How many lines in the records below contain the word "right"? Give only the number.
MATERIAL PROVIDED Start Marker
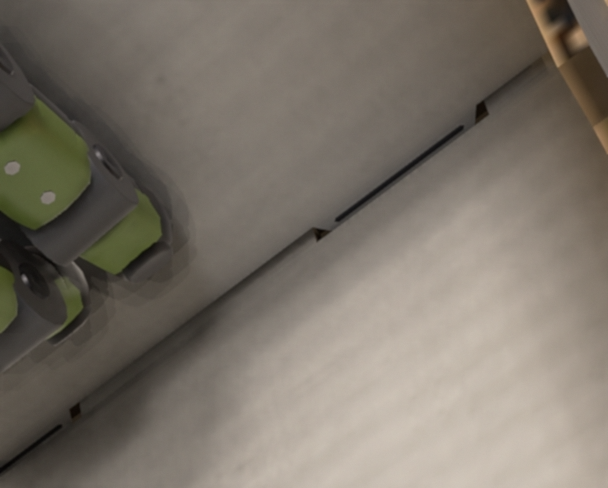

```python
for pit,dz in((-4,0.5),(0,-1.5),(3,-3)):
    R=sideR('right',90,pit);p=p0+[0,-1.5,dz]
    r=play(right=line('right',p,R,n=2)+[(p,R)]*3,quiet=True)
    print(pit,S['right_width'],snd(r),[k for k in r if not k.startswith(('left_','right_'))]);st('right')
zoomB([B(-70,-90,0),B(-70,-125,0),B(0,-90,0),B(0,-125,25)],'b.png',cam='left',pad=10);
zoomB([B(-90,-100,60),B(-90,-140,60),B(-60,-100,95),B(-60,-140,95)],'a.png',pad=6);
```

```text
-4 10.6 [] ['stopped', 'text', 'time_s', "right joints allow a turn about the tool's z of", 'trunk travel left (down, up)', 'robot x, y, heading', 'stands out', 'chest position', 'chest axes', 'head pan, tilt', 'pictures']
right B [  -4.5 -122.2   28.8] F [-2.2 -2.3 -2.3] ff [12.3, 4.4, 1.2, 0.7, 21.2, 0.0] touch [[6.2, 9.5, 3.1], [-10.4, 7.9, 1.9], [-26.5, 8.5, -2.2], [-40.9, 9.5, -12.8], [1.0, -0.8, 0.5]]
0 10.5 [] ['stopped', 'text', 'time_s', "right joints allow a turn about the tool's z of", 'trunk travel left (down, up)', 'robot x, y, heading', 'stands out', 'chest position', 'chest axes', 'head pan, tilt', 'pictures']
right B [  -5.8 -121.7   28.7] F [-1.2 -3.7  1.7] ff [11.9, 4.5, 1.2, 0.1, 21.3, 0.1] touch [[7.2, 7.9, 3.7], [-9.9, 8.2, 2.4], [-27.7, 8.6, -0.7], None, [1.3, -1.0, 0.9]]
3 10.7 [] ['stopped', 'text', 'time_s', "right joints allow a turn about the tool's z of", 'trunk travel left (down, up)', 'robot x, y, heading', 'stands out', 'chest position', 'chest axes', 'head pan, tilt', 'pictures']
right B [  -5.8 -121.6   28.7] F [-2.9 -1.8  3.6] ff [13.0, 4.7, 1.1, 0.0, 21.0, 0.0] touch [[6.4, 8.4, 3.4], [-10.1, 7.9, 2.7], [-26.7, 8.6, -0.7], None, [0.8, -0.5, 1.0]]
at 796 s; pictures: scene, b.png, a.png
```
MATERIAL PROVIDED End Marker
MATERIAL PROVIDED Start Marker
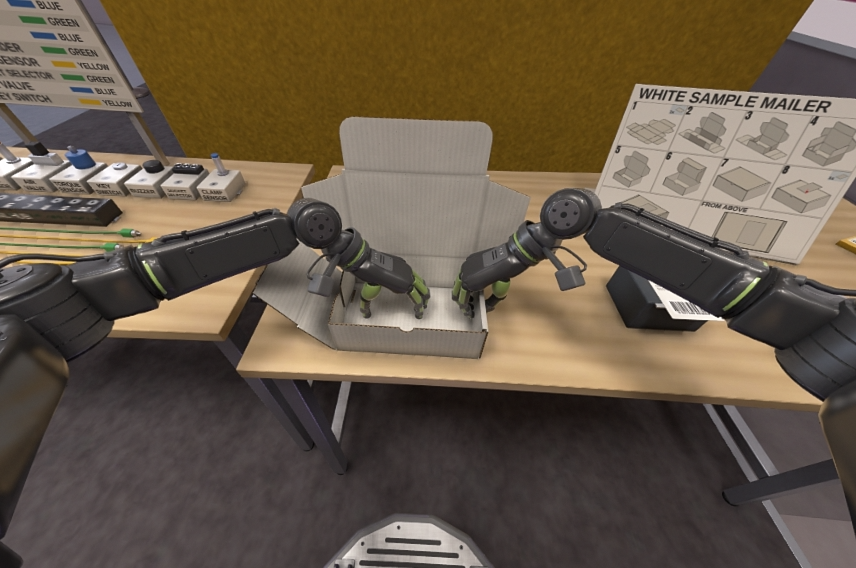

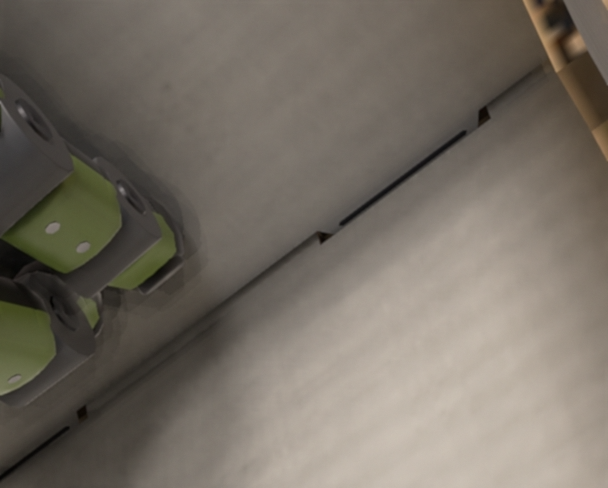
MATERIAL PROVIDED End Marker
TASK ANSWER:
9